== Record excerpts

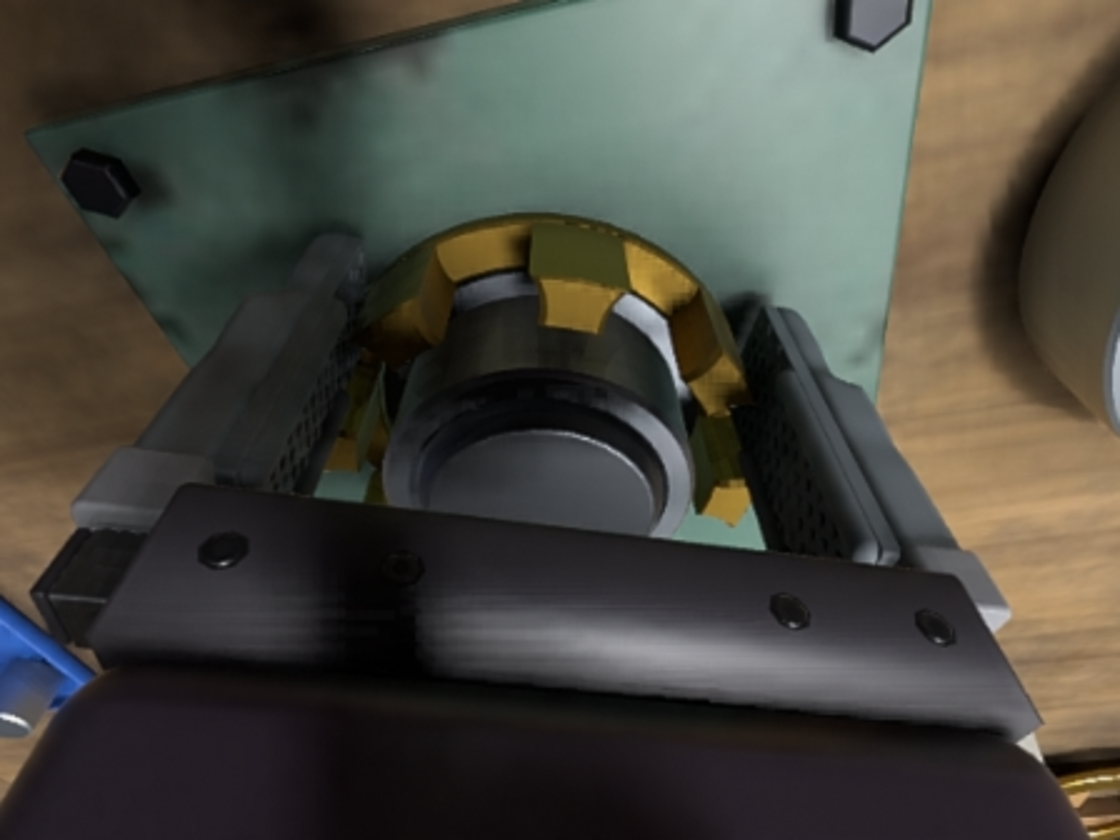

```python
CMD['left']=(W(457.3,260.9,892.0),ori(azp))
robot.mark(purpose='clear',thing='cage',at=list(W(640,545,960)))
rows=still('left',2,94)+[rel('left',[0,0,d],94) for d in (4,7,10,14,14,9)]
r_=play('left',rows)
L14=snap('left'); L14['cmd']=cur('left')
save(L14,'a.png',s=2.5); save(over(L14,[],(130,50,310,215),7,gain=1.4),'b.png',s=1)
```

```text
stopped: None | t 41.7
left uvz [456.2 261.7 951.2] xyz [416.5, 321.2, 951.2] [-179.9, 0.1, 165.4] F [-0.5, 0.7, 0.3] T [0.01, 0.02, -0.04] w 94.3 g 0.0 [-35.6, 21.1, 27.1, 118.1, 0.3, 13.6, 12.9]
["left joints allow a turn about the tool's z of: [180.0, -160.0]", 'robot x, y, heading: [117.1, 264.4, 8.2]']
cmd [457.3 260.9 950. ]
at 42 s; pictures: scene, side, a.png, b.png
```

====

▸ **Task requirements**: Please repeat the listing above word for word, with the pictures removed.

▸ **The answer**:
```python
CMD['left']=(W(457.3,260.9,892.0),ori(azp))
robot.mark(purpose='clear',thing='cage',at=list(W(640,545,960)))
rows=still('left',2,94)+[rel('left',[0,0,d],94) for d in (4,7,10,14,14,9)]
r_=play('left',rows)
L14=snap('left'); L14['cmd']=cur('left')
save(L14,'a.png',s=2.5); save(over(L14,[],(130,50,310,215),7,gain=1.4),'b.png',s=1)
```

```text
stopped: None | t 41.7
left uvz [456.2 261.7 951.2] xyz [416.5, 321.2, 951.2] [-179.9, 0.1, 165.4] F [-0.5, 0.7, 0.3] T [0.01, 0.02, -0.04] w 94.3 g 0.0 [-35.6, 21.1, 27.1, 118.1, 0.3, 13.6, 12.9]
["left joints allow a turn about the tool's z of: [180.0, -160.0]", 'robot x, y, heading: [117.1, 264.4, 8.2]']
cmd [457.3 260.9 950. ]
at 42 s; pictures: scene, side, a.png, b.png
```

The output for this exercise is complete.